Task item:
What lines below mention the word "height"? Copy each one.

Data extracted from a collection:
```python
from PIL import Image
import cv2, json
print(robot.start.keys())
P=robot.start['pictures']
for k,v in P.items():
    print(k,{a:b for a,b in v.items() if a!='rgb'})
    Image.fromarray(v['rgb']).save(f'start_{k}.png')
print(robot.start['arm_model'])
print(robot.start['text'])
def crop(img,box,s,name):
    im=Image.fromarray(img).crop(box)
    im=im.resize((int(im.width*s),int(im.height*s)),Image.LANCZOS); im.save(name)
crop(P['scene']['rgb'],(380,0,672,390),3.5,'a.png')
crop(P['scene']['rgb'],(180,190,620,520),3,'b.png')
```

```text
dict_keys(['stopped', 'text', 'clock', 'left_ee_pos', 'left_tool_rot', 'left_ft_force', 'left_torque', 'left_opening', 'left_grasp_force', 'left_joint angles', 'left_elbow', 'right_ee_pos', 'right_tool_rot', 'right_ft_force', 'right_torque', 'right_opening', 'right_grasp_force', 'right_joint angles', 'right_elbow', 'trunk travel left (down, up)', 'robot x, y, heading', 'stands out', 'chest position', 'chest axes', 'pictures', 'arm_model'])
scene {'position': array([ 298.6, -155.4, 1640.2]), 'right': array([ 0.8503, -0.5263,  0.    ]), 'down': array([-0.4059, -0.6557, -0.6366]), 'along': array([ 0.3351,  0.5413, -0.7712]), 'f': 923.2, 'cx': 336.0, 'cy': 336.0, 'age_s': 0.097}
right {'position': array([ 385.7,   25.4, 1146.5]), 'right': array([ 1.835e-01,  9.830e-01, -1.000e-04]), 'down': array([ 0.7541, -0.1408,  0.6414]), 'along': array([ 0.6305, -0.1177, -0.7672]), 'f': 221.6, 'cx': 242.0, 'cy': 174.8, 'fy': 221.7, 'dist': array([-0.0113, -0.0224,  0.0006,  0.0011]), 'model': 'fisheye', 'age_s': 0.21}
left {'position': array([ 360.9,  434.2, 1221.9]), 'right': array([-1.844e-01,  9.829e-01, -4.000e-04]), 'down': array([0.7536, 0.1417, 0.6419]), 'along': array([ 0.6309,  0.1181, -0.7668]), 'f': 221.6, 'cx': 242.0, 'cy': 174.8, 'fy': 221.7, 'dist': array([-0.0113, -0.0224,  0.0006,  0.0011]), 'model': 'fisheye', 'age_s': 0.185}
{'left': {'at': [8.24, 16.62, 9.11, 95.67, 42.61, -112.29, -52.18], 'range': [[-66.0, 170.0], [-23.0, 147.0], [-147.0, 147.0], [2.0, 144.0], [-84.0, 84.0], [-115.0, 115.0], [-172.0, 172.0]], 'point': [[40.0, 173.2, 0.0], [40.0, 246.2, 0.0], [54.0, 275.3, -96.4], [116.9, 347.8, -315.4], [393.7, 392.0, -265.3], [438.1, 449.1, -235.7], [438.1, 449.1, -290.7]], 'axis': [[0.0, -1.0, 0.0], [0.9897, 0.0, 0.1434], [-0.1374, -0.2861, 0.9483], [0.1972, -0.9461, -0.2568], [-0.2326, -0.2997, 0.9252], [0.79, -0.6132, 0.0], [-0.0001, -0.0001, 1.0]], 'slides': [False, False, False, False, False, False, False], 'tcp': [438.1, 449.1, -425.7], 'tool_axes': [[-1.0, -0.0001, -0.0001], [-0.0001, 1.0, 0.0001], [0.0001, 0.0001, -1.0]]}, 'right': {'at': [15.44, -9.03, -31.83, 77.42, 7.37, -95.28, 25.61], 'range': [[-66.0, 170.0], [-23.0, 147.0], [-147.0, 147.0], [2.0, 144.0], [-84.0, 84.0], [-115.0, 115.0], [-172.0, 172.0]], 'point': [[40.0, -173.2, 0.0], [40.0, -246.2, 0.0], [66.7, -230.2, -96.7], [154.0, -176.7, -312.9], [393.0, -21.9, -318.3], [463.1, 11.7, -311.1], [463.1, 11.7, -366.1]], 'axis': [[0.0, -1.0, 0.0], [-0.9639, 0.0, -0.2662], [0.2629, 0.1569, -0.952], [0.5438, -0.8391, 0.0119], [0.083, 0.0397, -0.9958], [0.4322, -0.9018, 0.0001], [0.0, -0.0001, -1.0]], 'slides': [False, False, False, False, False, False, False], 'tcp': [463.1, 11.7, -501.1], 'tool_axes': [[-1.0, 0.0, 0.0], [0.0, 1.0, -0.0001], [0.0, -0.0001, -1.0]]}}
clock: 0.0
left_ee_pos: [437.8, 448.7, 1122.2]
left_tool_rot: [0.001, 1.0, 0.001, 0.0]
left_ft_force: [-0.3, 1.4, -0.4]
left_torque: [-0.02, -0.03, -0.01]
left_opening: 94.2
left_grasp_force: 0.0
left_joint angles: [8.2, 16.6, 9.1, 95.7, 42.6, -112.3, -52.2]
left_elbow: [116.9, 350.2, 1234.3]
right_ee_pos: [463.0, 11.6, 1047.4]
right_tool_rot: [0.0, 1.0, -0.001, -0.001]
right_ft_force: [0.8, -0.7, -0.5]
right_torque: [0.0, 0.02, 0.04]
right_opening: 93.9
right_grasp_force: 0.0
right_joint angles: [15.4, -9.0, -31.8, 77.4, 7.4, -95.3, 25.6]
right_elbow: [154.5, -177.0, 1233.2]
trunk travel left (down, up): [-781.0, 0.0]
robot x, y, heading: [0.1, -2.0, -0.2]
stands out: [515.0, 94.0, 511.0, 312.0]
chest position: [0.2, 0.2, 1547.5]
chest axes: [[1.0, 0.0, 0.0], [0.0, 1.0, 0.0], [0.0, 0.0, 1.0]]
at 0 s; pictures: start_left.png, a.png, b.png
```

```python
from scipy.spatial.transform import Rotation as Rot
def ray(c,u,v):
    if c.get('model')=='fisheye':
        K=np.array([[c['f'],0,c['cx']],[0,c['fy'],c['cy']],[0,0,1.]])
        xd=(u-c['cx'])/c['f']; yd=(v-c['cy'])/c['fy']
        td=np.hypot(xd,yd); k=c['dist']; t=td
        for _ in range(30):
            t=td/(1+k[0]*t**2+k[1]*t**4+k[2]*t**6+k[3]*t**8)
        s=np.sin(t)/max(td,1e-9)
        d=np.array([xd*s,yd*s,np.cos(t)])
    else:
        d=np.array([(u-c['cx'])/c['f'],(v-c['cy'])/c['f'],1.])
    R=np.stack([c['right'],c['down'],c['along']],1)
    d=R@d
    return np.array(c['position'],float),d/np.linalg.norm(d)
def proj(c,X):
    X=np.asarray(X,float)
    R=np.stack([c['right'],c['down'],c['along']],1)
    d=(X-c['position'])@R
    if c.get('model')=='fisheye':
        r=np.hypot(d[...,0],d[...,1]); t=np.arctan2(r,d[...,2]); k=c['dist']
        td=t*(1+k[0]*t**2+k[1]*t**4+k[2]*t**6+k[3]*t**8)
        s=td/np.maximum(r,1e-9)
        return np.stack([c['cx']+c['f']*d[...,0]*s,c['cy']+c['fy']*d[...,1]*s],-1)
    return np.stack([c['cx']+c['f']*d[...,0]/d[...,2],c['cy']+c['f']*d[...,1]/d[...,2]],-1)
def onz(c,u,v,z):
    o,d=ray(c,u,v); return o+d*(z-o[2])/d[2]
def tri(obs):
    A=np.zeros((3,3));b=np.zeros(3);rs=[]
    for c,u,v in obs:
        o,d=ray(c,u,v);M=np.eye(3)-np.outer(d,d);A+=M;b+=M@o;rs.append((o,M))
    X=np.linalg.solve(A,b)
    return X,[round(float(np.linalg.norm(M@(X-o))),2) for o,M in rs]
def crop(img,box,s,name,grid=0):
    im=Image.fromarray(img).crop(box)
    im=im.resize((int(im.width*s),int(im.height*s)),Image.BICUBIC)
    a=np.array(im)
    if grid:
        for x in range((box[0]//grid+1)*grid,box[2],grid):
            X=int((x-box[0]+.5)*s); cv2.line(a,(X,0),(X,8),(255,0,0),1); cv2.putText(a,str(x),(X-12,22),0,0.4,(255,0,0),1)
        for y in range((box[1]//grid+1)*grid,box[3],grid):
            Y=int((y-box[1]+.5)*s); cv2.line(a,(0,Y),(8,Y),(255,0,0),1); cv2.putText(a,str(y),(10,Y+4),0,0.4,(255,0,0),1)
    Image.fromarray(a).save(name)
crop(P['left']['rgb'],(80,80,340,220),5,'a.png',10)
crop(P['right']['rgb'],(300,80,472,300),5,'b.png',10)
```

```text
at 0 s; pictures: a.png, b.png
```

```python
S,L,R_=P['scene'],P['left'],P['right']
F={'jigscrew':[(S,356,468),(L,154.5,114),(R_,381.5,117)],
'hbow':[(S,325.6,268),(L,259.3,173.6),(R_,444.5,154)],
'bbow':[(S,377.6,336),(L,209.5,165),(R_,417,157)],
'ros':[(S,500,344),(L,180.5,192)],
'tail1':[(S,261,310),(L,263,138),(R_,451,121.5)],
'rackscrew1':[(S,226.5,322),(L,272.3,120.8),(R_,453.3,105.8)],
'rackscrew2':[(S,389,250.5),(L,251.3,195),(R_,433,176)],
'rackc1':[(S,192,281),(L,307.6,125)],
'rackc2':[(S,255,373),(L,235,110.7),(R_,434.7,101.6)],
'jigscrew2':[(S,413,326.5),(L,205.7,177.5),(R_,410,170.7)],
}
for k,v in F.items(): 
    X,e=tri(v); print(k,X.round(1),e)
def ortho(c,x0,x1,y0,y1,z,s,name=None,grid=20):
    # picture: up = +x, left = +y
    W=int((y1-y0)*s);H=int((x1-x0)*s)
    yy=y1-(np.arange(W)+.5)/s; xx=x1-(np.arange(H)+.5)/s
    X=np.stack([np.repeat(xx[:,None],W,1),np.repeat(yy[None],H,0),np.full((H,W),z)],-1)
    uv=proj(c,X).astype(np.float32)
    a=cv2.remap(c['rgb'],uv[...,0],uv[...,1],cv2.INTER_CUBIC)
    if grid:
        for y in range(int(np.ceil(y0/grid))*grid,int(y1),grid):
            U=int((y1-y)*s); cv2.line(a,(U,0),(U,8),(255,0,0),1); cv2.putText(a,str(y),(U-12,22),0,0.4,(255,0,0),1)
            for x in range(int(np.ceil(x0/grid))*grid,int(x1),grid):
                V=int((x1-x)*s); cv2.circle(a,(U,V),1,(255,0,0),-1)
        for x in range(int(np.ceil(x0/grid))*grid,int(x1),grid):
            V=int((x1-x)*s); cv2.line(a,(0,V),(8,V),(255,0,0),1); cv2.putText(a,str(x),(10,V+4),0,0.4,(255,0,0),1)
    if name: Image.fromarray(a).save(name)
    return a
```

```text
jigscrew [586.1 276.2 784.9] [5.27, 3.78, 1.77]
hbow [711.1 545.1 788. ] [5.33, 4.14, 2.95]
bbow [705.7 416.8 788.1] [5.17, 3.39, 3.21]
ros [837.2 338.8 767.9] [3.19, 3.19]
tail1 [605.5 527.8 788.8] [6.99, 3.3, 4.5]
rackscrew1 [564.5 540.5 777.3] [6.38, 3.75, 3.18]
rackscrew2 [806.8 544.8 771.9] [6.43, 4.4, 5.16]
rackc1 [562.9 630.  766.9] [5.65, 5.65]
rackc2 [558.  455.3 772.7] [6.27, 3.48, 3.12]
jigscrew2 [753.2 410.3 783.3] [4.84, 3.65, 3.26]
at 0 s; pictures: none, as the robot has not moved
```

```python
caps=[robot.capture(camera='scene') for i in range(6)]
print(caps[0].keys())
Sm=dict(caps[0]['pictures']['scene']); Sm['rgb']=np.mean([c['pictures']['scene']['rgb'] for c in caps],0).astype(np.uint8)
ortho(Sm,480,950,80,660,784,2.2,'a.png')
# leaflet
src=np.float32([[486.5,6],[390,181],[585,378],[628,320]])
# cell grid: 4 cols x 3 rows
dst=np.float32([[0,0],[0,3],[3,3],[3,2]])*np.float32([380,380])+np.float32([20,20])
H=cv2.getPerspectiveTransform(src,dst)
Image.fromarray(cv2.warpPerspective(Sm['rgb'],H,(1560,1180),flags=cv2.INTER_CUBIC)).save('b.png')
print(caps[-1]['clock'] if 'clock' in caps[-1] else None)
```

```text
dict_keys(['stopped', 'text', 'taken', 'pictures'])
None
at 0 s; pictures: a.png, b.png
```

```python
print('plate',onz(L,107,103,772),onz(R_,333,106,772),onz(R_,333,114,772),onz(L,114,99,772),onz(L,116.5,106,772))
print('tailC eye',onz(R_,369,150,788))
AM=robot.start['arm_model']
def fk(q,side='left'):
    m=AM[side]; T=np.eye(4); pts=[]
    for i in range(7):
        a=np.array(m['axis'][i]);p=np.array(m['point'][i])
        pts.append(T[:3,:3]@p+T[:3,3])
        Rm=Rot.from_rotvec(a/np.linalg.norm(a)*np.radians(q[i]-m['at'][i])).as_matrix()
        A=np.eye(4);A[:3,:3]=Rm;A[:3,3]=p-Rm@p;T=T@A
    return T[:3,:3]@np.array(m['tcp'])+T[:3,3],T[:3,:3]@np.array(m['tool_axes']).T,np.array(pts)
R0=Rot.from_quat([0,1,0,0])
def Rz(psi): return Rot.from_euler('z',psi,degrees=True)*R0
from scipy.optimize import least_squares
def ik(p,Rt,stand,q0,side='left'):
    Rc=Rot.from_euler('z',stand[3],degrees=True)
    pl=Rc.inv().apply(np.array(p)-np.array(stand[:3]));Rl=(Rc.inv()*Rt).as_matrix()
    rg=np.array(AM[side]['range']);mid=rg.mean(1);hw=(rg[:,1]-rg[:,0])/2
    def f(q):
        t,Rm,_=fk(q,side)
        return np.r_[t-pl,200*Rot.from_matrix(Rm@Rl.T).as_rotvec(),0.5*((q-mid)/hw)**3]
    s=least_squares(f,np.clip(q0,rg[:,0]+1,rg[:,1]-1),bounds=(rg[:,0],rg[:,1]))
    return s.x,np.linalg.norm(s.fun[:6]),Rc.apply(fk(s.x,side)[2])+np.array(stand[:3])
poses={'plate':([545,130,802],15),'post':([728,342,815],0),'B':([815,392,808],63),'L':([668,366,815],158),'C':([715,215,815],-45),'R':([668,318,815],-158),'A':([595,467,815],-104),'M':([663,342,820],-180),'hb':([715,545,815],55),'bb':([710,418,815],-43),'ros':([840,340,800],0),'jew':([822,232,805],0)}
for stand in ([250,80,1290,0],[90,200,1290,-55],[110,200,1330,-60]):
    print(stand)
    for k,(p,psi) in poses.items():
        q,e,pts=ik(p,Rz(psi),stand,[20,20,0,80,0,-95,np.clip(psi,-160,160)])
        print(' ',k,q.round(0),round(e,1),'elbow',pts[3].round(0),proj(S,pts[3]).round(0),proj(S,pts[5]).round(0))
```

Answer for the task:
    im=im.resize((int(im.width*s),int(im.height*s)),Image.LANCZOS); im.save(name)
    im=im.resize((int(im.width*s),int(im.height*s)),Image.BICUBIC)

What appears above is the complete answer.